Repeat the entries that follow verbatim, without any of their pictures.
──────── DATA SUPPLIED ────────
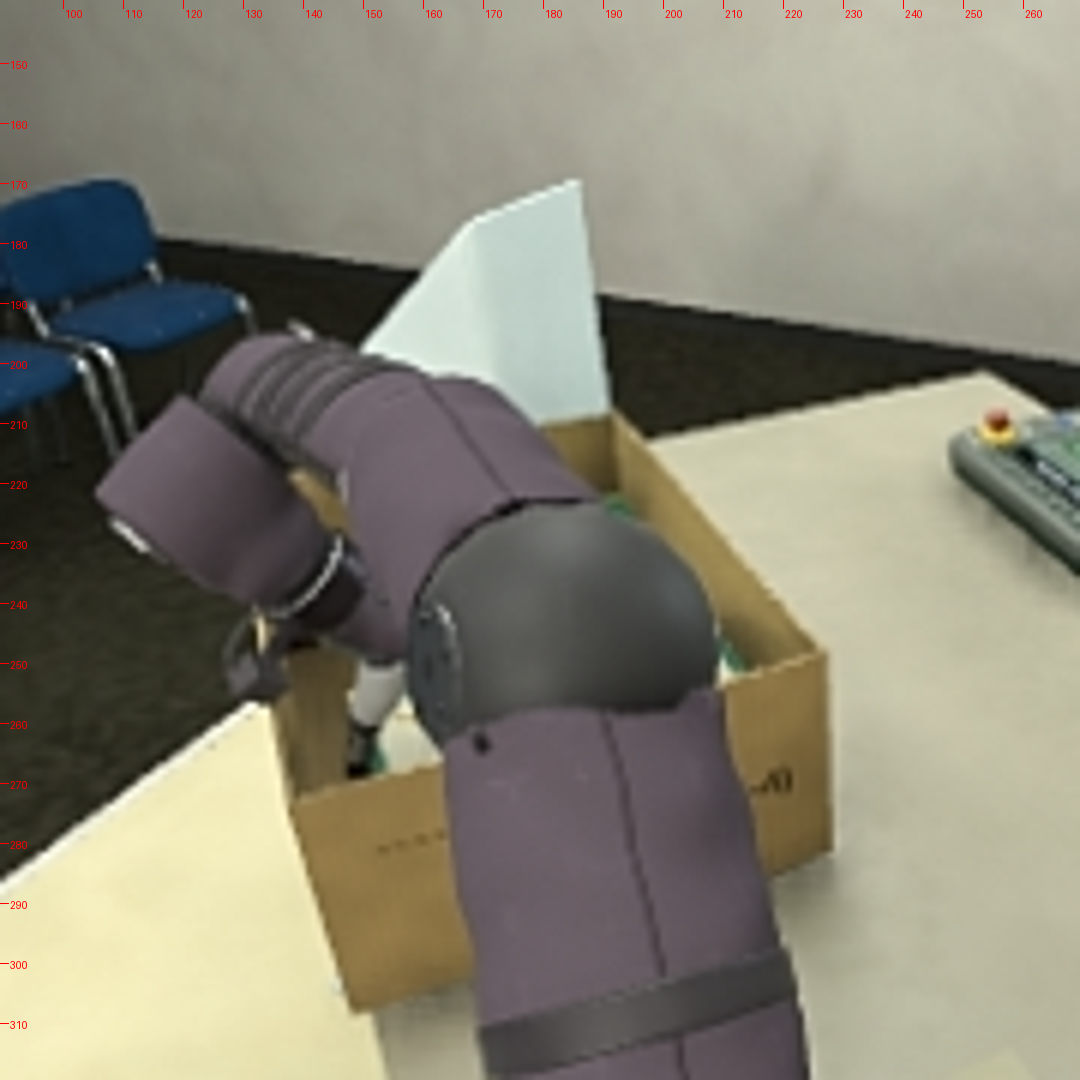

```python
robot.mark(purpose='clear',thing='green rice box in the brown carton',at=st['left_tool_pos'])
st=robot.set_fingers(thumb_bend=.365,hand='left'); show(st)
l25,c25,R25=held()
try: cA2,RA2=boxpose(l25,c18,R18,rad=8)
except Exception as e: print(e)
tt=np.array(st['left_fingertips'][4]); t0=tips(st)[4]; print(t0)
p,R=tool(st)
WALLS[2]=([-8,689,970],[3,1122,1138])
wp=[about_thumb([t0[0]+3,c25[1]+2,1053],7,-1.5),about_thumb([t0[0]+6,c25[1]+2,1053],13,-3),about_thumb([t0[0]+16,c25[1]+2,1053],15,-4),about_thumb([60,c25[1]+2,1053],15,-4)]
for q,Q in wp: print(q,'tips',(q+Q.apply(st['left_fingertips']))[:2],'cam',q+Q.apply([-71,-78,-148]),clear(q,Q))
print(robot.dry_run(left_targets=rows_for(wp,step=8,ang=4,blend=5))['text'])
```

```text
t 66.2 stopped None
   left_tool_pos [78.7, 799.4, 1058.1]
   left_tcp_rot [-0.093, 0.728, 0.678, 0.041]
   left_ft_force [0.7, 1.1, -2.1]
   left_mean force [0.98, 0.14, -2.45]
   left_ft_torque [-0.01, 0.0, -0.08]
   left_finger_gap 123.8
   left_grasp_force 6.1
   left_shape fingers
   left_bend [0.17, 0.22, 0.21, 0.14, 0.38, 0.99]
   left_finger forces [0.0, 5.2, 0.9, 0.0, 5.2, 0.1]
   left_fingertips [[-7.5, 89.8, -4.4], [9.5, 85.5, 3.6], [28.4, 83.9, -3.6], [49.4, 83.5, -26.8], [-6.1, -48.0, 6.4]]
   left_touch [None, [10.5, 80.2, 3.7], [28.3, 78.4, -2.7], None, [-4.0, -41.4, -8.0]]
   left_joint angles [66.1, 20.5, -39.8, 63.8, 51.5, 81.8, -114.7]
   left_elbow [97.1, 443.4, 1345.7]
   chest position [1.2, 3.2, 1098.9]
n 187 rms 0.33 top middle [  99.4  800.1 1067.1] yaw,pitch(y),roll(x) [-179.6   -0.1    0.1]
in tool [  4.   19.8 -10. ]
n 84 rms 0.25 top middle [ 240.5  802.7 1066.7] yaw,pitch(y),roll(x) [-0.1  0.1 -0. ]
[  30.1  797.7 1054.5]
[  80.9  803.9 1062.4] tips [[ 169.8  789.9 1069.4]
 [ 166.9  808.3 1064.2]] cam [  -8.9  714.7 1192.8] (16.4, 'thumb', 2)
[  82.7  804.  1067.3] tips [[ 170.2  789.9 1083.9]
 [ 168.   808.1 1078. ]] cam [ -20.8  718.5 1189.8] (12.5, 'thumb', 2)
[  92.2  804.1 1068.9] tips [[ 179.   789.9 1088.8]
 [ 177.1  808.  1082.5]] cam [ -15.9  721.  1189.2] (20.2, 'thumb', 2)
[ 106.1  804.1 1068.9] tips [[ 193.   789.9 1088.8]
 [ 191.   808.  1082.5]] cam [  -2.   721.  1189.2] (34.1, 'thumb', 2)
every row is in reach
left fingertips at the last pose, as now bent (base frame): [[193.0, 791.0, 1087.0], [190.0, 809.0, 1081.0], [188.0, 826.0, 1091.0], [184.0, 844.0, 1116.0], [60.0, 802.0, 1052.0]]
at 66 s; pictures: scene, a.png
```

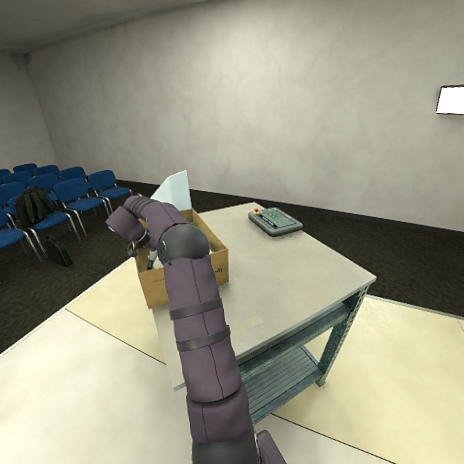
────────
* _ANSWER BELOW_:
```python
robot.mark(purpose='clear',thing='green rice box in the brown carton',at=st['left_tool_pos'])
st=robot.set_fingers(thumb_bend=.365,hand='left'); show(st)
l25,c25,R25=held()
try: cA2,RA2=boxpose(l25,c18,R18,rad=8)
except Exception as e: print(e)
tt=np.array(st['left_fingertips'][4]); t0=tips(st)[4]; print(t0)
p,R=tool(st)
WALLS[2]=([-8,689,970],[3,1122,1138])
wp=[about_thumb([t0[0]+3,c25[1]+2,1053],7,-1.5),about_thumb([t0[0]+6,c25[1]+2,1053],13,-3),about_thumb([t0[0]+16,c25[1]+2,1053],15,-4),about_thumb([60,c25[1]+2,1053],15,-4)]
for q,Q in wp: print(q,'tips',(q+Q.apply(st['left_fingertips']))[:2],'cam',q+Q.apply([-71,-78,-148]),clear(q,Q))
print(robot.dry_run(left_targets=rows_for(wp,step=8,ang=4,blend=5))['text'])
```

```text
t 66.2 stopped None
   left_tool_pos [78.7, 799.4, 1058.1]
   left_tcp_rot [-0.093, 0.728, 0.678, 0.041]
   left_ft_force [0.7, 1.1, -2.1]
   left_mean force [0.98, 0.14, -2.45]
   left_ft_torque [-0.01, 0.0, -0.08]
   left_finger_gap 123.8
   left_grasp_force 6.1
   left_shape fingers
   left_bend [0.17, 0.22, 0.21, 0.14, 0.38, 0.99]
   left_finger forces [0.0, 5.2, 0.9, 0.0, 5.2, 0.1]
   left_fingertips [[-7.5, 89.8, -4.4], [9.5, 85.5, 3.6], [28.4, 83.9, -3.6], [49.4, 83.5, -26.8], [-6.1, -48.0, 6.4]]
   left_touch [None, [10.5, 80.2, 3.7], [28.3, 78.4, -2.7], None, [-4.0, -41.4, -8.0]]
   left_joint angles [66.1, 20.5, -39.8, 63.8, 51.5, 81.8, -114.7]
   left_elbow [97.1, 443.4, 1345.7]
   chest position [1.2, 3.2, 1098.9]
n 187 rms 0.33 top middle [  99.4  800.1 1067.1] yaw,pitch(y),roll(x) [-179.6   -0.1    0.1]
in tool [  4.   19.8 -10. ]
n 84 rms 0.25 top middle [ 240.5  802.7 1066.7] yaw,pitch(y),roll(x) [-0.1  0.1 -0. ]
[  30.1  797.7 1054.5]
[  80.9  803.9 1062.4] tips [[ 169.8  789.9 1069.4]
 [ 166.9  808.3 1064.2]] cam [  -8.9  714.7 1192.8] (16.4, 'thumb', 2)
[  82.7  804.  1067.3] tips [[ 170.2  789.9 1083.9]
 [ 168.   808.1 1078. ]] cam [ -20.8  718.5 1189.8] (12.5, 'thumb', 2)
[  92.2  804.1 1068.9] tips [[ 179.   789.9 1088.8]
 [ 177.1  808.  1082.5]] cam [ -15.9  721.  1189.2] (20.2, 'thumb', 2)
[ 106.1  804.1 1068.9] tips [[ 193.   789.9 1088.8]
 [ 191.   808.  1082.5]] cam [  -2.   721.  1189.2] (34.1, 'thumb', 2)
every row is in reach
left fingertips at the last pose, as now bent (base frame): [[193.0, 791.0, 1087.0], [190.0, 809.0, 1081.0], [188.0, 826.0, 1091.0], [184.0, 844.0, 1116.0], [60.0, 802.0, 1052.0]]
at 66 s; pictures: scene, a.png
```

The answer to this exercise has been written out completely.